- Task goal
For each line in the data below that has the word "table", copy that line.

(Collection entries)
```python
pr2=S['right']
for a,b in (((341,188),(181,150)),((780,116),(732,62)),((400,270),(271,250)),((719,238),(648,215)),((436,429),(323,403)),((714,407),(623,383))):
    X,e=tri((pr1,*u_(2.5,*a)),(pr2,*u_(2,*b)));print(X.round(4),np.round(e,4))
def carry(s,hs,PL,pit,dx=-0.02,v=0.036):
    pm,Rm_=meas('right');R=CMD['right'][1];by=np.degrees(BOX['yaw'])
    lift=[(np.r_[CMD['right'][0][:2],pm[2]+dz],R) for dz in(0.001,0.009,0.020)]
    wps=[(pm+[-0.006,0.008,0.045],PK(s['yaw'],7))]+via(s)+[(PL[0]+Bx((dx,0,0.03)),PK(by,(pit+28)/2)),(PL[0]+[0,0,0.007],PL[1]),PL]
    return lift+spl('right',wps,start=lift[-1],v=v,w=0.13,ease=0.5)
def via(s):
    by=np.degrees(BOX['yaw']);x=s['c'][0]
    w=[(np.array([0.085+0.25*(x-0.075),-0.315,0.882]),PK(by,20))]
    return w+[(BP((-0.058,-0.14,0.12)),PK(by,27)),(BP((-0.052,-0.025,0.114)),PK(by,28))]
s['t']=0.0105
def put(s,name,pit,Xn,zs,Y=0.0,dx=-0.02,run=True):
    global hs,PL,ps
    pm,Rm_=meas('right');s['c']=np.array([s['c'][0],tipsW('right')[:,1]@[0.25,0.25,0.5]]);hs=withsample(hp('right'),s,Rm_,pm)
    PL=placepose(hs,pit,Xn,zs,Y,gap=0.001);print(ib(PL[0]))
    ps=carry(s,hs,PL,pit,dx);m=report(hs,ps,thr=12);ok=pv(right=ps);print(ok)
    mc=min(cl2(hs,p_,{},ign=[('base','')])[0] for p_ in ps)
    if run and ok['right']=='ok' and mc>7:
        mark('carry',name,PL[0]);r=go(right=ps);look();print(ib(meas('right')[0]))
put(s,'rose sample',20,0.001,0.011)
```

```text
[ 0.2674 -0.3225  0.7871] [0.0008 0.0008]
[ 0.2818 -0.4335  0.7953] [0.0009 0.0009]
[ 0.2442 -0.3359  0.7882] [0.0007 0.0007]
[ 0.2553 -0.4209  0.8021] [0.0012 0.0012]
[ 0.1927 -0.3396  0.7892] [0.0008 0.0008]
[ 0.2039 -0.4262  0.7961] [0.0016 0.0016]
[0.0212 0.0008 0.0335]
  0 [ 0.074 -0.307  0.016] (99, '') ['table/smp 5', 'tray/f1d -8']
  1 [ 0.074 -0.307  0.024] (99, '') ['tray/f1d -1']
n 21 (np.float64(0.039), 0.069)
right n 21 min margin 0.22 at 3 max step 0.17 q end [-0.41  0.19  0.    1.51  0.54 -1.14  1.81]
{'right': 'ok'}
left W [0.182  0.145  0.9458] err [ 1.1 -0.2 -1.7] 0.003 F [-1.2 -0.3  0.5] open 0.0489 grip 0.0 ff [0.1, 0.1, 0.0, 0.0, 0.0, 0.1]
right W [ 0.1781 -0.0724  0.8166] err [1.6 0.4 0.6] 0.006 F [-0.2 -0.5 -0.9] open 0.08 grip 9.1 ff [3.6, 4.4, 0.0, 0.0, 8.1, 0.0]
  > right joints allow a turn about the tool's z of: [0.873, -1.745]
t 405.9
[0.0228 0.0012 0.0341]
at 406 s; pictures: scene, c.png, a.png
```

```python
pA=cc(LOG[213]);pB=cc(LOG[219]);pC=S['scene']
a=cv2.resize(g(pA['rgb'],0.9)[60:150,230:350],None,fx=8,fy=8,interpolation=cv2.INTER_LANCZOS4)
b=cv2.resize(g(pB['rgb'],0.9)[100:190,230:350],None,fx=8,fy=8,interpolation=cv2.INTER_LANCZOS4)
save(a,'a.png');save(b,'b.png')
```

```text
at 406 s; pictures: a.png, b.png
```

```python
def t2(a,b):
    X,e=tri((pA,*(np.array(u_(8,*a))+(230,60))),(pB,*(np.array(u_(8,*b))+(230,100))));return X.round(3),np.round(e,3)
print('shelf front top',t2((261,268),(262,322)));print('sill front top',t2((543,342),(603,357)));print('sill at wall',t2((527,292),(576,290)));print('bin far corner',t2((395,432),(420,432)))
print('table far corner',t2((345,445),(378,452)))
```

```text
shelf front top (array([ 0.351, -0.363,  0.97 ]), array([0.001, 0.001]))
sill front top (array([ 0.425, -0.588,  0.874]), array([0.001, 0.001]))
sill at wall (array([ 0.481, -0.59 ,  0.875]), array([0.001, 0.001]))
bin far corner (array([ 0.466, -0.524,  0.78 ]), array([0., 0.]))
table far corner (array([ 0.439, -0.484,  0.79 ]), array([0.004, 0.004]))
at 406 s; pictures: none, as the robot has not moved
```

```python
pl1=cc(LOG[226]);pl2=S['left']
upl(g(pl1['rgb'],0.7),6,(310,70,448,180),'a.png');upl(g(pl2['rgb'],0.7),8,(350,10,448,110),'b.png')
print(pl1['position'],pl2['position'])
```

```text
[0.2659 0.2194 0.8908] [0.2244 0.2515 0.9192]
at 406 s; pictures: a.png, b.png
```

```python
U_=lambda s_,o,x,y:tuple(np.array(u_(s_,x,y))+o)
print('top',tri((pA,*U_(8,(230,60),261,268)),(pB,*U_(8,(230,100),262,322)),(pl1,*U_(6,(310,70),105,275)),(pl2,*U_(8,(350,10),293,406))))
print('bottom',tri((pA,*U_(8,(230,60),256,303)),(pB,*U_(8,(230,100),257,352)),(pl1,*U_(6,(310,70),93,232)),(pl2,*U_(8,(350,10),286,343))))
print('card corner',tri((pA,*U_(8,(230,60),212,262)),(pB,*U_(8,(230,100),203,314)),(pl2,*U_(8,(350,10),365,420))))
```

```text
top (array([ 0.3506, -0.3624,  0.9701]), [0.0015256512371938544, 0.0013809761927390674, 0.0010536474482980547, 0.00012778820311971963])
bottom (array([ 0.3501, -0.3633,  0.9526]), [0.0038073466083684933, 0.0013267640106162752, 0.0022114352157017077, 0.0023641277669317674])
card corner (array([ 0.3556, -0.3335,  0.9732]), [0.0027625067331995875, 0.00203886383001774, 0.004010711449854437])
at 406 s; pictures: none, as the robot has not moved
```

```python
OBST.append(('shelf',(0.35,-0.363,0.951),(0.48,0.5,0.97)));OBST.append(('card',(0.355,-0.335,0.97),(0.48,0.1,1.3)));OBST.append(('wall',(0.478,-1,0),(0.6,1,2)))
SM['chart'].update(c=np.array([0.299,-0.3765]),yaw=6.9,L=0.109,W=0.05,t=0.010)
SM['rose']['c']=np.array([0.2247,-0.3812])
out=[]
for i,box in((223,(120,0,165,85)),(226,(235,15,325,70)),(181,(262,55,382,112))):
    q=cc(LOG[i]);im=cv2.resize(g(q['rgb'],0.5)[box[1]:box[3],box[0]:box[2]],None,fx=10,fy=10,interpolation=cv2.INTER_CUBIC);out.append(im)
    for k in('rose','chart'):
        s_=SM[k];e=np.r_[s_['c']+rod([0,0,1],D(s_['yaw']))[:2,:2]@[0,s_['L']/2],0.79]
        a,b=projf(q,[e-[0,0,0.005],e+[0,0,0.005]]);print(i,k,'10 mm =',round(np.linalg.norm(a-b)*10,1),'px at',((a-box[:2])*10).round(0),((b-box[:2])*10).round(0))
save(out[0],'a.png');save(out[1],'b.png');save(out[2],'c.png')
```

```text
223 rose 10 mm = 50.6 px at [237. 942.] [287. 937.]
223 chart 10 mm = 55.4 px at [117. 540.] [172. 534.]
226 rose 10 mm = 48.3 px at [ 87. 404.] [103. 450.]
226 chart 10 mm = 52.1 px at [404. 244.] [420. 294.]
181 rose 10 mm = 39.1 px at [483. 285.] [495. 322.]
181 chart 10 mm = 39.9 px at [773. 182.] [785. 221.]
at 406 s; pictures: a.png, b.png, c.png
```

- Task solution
  0 [ 0.074 -0.307  0.016] (99, '') ['table/smp 5', 'tray/f1d -8']
print('table far corner',t2((345,445),(378,452)))
table far corner (array([ 0.439, -0.484,  0.79 ]), array([0.004, 0.004]))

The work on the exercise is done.